- Born: 21 June 1928 Shimla, Punjab Province
- Died: 25 April 1994 (aged 65)
- Known for: Painting

= Jagdish Swaminathan =

Indian painter (1928–1994)

Jagdish Swaminathan (21 June 1928 – 25 April 1994) popularly known as J. Swaminathan was an Indian artist, painter, poet and writer. He played a role in the establishment of the Bharat Bhawan, a multi-art complex in Bhopal, in 1982, and served as the director of its Roopankar Art Museum till 1990. He discovered Jangarh Singh Shyam, a Gond tribal artist of Madhya Pradesh. He was a member of the Communist Party of India.

==Biography==
Swaminathan was born in Shimla on 21 June 1928. After schooling in Delhi, he joined a pre-medical course, but left the course and his home to run away to Kolkata, where he did odd jobs to earn living. He subsequently returned to Delhi and was appointed sub-editor of a Hindi short story magazine, and subsequently editor of Mazdoor Awaz magazine. Initially a member of the Congress Socialist Party, he joined the Communist Party of India in 1948.
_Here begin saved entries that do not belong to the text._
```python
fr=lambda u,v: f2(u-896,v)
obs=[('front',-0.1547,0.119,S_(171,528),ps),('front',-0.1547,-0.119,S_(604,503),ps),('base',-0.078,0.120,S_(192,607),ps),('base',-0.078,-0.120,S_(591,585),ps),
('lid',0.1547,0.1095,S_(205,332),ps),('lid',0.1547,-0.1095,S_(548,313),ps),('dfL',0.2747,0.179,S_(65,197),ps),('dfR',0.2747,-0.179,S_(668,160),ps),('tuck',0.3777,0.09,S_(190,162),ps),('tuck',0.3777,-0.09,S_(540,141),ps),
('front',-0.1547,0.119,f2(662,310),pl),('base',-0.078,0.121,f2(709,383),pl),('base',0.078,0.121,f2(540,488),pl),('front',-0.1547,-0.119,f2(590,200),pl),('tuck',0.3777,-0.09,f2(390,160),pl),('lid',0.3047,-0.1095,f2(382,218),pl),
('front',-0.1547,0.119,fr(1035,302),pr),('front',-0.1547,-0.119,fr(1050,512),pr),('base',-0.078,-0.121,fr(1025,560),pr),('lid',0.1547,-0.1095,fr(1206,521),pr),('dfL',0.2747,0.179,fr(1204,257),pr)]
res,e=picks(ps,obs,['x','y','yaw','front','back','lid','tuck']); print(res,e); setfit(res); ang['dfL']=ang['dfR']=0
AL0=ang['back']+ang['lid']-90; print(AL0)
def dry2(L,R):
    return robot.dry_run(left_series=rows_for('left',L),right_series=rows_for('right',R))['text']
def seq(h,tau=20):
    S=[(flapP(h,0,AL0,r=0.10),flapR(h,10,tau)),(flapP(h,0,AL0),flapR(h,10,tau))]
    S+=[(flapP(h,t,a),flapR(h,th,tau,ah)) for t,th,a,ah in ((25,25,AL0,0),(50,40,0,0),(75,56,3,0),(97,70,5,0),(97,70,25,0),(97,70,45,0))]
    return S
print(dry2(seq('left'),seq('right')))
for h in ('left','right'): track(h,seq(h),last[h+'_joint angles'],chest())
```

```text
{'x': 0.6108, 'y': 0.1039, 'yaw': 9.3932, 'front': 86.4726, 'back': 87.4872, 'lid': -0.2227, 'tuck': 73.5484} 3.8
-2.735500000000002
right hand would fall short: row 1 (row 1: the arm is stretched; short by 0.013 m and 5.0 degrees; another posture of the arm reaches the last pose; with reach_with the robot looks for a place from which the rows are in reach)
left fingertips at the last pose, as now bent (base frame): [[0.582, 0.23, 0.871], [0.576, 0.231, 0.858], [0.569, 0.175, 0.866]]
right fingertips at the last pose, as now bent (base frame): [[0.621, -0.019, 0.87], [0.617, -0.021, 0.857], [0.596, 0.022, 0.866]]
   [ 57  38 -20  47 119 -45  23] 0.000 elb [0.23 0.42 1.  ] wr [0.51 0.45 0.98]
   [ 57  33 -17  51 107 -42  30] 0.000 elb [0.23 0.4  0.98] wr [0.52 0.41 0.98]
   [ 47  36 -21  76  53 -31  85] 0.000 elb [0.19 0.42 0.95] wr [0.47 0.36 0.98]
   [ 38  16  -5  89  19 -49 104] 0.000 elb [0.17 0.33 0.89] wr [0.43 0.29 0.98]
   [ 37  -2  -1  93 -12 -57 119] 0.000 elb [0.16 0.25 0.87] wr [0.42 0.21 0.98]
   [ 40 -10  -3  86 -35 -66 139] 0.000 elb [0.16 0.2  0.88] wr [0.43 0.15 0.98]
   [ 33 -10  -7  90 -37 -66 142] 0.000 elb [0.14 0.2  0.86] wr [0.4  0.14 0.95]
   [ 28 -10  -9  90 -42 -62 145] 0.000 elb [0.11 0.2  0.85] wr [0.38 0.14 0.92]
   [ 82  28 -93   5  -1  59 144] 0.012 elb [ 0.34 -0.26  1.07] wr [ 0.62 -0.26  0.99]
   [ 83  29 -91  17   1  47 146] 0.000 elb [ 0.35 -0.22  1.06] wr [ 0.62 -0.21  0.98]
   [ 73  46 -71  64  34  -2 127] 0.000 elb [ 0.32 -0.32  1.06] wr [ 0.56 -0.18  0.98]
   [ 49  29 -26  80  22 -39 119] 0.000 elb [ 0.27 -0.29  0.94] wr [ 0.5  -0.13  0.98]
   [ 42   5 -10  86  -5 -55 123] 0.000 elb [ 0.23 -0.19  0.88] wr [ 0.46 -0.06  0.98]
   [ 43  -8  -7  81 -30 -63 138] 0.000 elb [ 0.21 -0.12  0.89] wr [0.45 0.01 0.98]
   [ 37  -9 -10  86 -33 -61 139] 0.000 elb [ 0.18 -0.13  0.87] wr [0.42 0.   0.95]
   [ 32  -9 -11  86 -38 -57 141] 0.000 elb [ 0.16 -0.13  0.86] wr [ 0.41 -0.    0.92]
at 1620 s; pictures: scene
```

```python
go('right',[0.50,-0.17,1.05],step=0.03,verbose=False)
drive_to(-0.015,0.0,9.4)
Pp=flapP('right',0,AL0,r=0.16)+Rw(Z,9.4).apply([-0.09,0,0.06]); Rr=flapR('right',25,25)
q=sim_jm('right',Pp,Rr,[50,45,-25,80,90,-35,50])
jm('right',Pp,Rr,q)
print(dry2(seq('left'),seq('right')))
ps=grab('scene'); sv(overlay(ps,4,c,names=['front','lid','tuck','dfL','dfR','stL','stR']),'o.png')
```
He started taking evening classes at the Delhi Polytechnic, Kashmere Gate, training under artists Sailoz Mukherjee and Bhabesh Chandra Sanyal. However, he soon quit his art classes, unable to manage the stress of working during the day and attending art classes in the evenings. In 1957, he joined the Academy of Fine Arts in Warsaw. Upon his return to India in 1960, he held his first major exhibition, displaying his graphic prints and oil paintings alongside artists P. K. Razadan and N. Dixit. By the end of 1960s, he had left journalism to take up art full-time.

Swaminathan was one of twelve co-founders of the short-lived artist group Group 1890 founded in Bhavnagar, Gujarat, in August 1962. Other members of the group included Ghulam Mohammed Sheikh, Eric Bowen, and Jyoti Bhatt. Swaminathan was awarded the Jawaharlal Nehru Fellowship in 1968 for research on "The significance of the traditional Numan to Contemporary Art".

Swaminathan was active in helping vernacular painters from tribes such as Gond and Bhil to gain international recognition. In 1981, he discovered the young Gond artist Jangarh Singh Shyam painting on the mud walls of his house, who became the first known modern Gond artist. Recognizing his talent, Swaminathan took him to the city and held exhibitions of Shyam's paintings. Shyam soon gained international recognition and his paintings were included in exhibitions in Japan, the United Kingdom and the United States. Swaminathan also helped establish Bharat Bhawan, a multi-art complex in Bhopal, established in 1982, and the collection of tribal art housed at the museum.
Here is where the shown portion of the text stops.